Macroscopic fundamental diagram with volume-delay relationship: model derivation, empirical validation and invariance property

TL;DR

This paper develops a new macroscopic fundamental diagram model incorporating volume-delay relationships using novel data sources, and proves an invariance property that aids in estimating network saturation without full traffic volume observability.

Contribution

It introduces a first-order nonlinear differential equation model for MFD with volume-delay, utilizing LPCs and RCIs, and establishes an invariance property for partial traffic volume observation.

Findings

Empirical MFD fits with R^2 > 0.9 using data from a 266 km^2 urban network.

The invariance property allows estimation of critical volume ratios from partial data.

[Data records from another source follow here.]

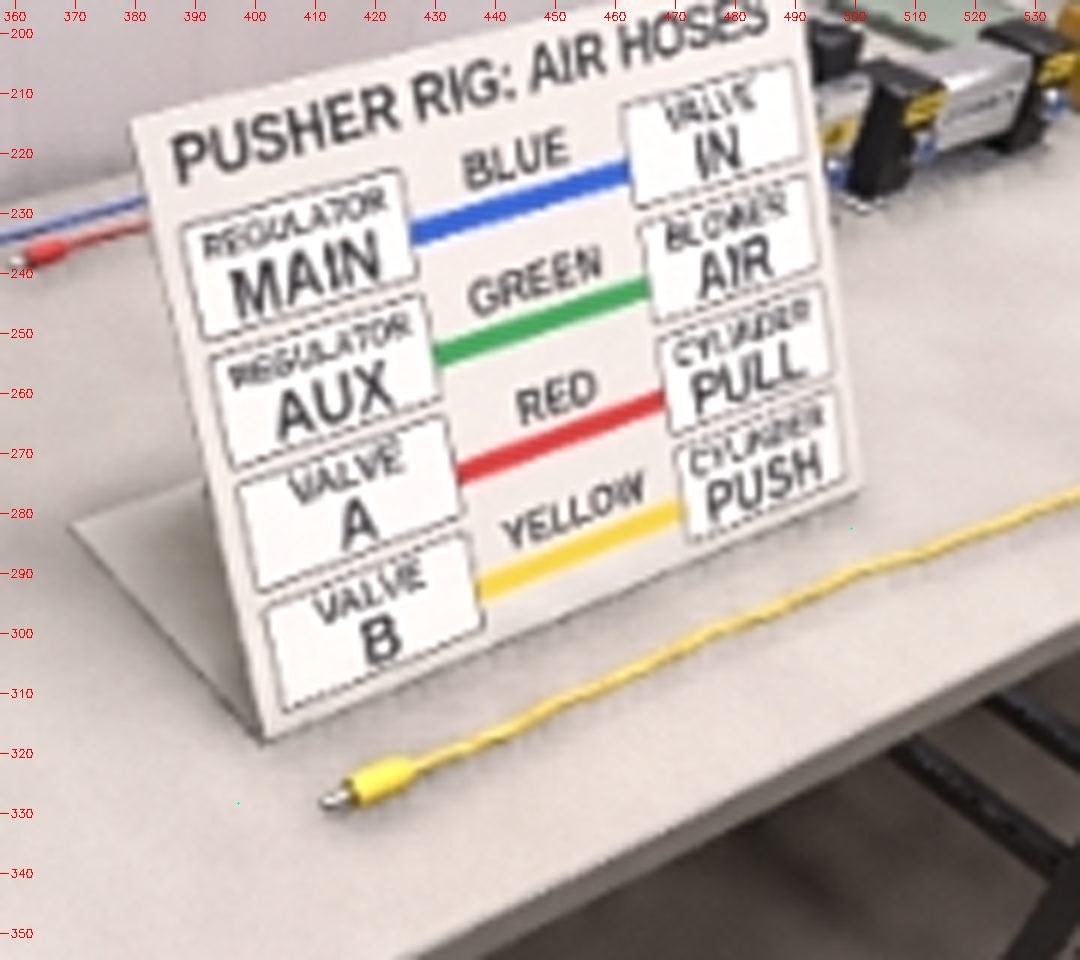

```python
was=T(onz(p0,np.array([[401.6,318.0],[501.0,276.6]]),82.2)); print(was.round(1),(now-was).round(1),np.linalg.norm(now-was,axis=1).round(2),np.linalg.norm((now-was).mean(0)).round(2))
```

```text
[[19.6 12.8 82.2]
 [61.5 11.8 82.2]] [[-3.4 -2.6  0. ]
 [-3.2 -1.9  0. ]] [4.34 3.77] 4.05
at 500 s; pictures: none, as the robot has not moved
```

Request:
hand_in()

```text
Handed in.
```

The approach removes assumptions of full observability and known detection rates in traffic modeling.

Abstract

This paper presents a macroscopic fundamental diagram model with volume-delay relationship (MFD-VD) for road traffic networks, by exploring two new data sources: license plate cameras (LPCs) and road congestion indices (RCIs). We derive a first-order, nonlinear and implicit ordinary differential equation involving the network accumulation (the {\it volume}) and average congestion index (the {\it delay}), and use empirical data from a 266 km$^2$ urban network to fit an accumulation-based MFD with $R^2>0.9$. The issue of incomplete traffic volume observed by the LPCs is addressed with a theoretical derivation of the observability-invariant property: The ratio of traffic volume to the critical value (corresponding to the peak of the MFD) is independent of the (unknown) proportion of those detected vehicles. Conditions for such a property to hold are discussed in theory and verified empirically. This offers a practical way to estimate the ratio-to-critical-value, which is an important indicator of network saturation and efficiency, by simply working with a finite set of LPCs. The significance of our work is the introduction of two new data sources widely available to study empirical MFDs, as well as the removal of the assumptions of full observability, known detection rates, and spatially uniform sensors, which are typically required in conventional approaches based on loop detector and floating car data.